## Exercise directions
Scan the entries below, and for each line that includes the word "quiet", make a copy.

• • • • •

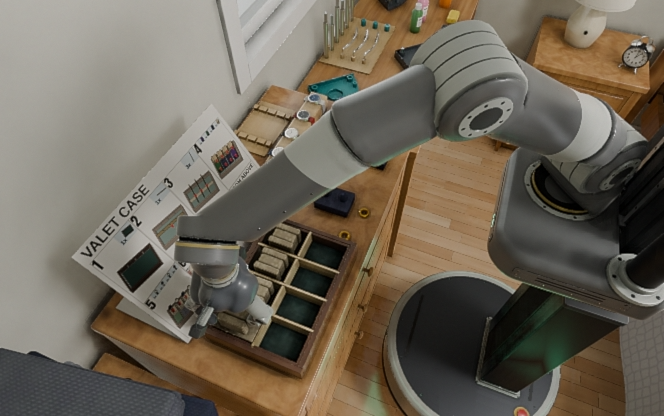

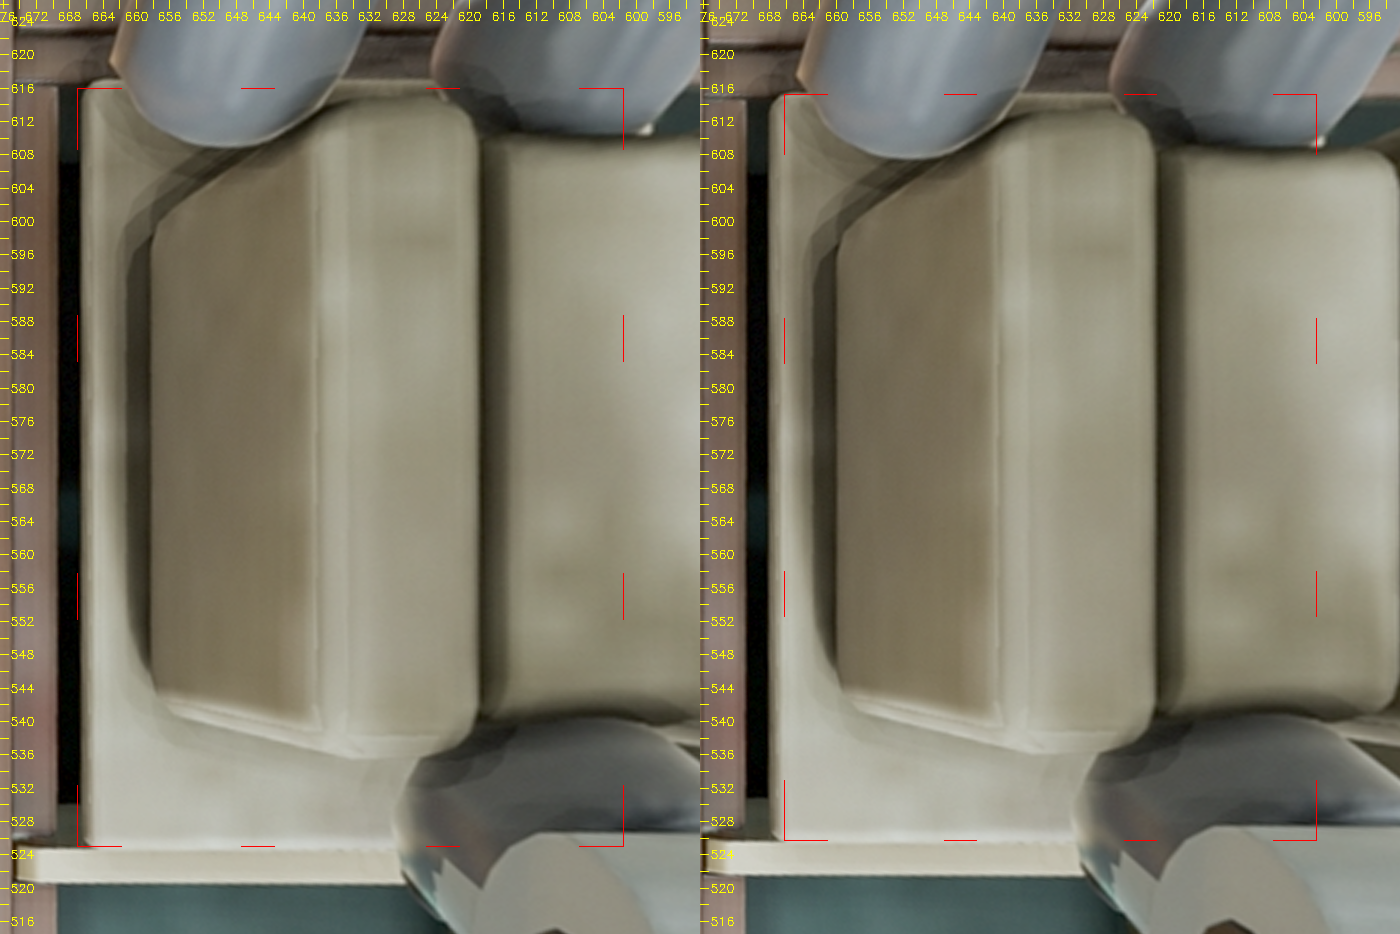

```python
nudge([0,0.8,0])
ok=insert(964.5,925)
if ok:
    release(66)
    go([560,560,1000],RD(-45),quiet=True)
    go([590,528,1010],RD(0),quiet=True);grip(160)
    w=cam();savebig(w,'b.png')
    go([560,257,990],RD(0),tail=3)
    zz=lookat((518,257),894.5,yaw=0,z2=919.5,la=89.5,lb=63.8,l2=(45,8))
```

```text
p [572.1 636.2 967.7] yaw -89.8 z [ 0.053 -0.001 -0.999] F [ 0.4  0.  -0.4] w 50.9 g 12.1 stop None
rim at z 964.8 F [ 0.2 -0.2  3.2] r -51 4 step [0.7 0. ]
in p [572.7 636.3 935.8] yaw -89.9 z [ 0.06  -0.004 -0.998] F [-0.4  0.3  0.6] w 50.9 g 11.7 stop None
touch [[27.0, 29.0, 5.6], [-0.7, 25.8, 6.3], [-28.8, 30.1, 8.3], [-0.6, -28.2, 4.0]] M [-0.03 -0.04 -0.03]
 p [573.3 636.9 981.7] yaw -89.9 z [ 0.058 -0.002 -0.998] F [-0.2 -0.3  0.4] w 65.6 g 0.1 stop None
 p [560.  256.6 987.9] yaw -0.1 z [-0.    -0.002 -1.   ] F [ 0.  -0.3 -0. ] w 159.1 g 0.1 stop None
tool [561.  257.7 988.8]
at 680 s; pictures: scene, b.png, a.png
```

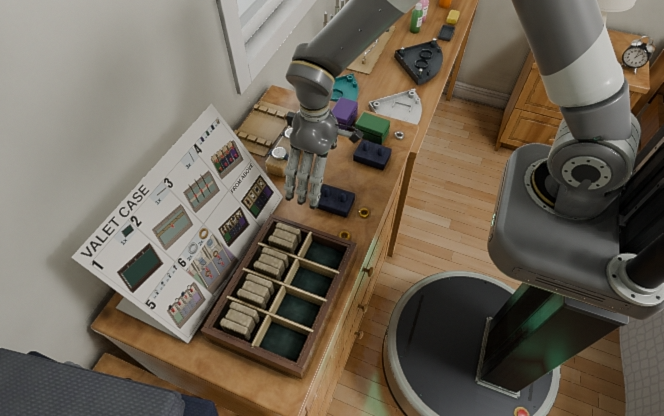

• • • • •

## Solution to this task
    go([560,560,1000],RD(-45),quiet=True)
    go([590,528,1010],RD(0),quiet=True);grip(160)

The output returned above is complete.